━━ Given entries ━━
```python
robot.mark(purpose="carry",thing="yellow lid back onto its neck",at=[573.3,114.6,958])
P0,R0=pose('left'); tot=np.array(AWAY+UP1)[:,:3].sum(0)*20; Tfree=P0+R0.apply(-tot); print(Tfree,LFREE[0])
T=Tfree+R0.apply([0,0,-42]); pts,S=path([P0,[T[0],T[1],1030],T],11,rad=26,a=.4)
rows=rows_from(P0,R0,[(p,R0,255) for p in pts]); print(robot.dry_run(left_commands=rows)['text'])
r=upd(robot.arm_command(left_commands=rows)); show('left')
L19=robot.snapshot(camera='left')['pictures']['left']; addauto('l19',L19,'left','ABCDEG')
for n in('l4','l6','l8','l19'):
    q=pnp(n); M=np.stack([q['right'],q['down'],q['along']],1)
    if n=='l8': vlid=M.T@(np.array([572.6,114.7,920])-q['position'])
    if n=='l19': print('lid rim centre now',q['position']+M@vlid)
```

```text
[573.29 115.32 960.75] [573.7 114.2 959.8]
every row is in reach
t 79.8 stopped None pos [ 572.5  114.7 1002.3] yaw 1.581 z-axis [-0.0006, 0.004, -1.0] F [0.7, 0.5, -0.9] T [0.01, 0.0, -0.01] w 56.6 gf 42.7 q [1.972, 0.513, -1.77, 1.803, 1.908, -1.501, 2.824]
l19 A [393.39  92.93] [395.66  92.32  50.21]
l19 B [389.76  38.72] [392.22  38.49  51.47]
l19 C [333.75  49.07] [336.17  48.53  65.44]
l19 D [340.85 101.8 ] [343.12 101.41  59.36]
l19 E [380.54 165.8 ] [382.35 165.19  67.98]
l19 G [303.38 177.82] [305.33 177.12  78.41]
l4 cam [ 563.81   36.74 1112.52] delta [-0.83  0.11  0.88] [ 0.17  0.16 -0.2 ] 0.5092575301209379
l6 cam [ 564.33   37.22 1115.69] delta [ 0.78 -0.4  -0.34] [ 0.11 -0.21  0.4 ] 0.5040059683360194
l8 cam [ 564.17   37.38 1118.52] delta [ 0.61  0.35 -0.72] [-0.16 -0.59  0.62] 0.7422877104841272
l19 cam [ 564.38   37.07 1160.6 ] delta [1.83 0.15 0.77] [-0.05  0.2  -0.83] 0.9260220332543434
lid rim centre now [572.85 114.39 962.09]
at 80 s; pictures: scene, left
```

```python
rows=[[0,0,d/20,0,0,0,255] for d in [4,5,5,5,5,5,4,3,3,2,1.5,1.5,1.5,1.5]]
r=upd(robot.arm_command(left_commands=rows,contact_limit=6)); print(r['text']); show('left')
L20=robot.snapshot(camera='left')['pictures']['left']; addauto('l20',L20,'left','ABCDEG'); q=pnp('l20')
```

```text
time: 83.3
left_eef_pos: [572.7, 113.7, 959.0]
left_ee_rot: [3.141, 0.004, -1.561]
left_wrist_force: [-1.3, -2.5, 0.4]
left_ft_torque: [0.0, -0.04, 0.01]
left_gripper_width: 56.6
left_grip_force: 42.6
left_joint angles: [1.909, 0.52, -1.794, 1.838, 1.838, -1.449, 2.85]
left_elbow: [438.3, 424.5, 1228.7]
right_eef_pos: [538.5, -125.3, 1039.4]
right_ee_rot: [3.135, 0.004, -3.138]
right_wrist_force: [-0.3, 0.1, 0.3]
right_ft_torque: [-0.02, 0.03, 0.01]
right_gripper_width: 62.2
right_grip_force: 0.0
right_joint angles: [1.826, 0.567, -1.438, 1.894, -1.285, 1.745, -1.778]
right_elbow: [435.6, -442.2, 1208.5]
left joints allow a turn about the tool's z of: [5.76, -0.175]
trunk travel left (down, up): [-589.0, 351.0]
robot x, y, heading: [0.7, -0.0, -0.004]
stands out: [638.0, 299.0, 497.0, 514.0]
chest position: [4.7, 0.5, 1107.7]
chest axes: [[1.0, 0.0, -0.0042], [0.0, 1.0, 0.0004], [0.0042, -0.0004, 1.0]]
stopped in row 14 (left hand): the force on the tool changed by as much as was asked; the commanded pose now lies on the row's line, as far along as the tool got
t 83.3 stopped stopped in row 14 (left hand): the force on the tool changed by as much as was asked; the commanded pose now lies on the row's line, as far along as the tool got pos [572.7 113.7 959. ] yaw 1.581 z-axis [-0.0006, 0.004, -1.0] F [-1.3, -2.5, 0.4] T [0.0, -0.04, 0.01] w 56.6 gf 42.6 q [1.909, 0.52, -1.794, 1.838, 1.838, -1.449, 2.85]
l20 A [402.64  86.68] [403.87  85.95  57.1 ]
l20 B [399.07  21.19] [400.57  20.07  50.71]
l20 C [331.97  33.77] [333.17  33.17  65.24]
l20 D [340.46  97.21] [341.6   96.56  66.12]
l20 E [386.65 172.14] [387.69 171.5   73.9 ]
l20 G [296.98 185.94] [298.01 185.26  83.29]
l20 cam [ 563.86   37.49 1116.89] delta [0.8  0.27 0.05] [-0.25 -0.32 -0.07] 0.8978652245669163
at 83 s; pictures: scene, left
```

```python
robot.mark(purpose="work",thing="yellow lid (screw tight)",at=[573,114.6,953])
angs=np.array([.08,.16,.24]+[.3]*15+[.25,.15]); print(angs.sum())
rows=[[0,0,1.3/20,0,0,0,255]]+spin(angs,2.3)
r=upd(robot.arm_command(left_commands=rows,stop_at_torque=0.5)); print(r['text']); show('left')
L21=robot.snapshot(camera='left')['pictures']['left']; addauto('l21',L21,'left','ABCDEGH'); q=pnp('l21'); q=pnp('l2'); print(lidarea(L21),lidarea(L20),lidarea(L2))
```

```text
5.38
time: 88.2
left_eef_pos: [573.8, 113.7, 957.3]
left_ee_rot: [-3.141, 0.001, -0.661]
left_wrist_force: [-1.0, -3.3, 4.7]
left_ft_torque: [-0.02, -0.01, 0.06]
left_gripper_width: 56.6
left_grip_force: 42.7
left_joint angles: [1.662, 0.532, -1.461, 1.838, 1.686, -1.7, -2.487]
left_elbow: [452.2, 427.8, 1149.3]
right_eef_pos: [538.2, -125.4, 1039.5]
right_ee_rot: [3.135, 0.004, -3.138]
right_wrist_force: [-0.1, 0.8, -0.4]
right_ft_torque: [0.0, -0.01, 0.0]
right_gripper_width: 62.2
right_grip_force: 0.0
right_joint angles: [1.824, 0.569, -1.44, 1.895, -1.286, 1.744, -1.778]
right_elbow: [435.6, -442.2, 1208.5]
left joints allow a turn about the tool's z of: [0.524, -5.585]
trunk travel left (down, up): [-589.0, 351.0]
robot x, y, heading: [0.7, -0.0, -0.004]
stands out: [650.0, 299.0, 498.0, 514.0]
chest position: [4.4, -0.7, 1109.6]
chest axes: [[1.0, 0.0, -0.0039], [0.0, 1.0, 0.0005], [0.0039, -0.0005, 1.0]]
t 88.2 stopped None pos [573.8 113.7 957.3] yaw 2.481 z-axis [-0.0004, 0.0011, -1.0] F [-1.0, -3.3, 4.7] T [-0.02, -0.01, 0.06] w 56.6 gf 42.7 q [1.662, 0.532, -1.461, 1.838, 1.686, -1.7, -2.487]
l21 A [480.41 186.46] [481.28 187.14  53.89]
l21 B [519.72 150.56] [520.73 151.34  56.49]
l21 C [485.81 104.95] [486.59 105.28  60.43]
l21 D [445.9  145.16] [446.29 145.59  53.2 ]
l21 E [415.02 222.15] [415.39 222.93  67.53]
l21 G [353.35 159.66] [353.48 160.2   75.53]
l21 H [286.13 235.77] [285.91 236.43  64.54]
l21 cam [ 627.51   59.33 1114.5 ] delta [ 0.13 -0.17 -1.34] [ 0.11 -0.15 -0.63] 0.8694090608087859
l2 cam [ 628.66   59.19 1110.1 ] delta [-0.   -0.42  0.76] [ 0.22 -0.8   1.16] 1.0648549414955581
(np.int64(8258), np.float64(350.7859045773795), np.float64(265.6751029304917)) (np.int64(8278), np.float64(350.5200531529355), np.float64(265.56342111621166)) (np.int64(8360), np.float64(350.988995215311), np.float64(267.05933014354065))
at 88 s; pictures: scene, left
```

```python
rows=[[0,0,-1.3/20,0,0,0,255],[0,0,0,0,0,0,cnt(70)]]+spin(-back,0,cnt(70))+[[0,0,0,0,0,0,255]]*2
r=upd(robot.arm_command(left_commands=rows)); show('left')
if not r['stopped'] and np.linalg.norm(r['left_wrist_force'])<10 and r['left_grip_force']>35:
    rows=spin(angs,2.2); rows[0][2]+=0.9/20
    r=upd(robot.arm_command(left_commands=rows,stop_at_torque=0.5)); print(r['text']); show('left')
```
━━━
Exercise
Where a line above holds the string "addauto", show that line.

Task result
L19=robot.snapshot(camera='left')['pictures']['left']; addauto('l19',L19,'left','ABCDEG')
L20=robot.snapshot(camera='left')['pictures']['left']; addauto('l20',L20,'left','ABCDEG'); q=pnp('l20')
L21=robot.snapshot(camera='left')['pictures']['left']; addauto('l21',L21,'left','ABCDEGH'); q=pnp('l21'); q=pnp('l2'); print(lidarea(L21),lidarea(L20),lidarea(L2))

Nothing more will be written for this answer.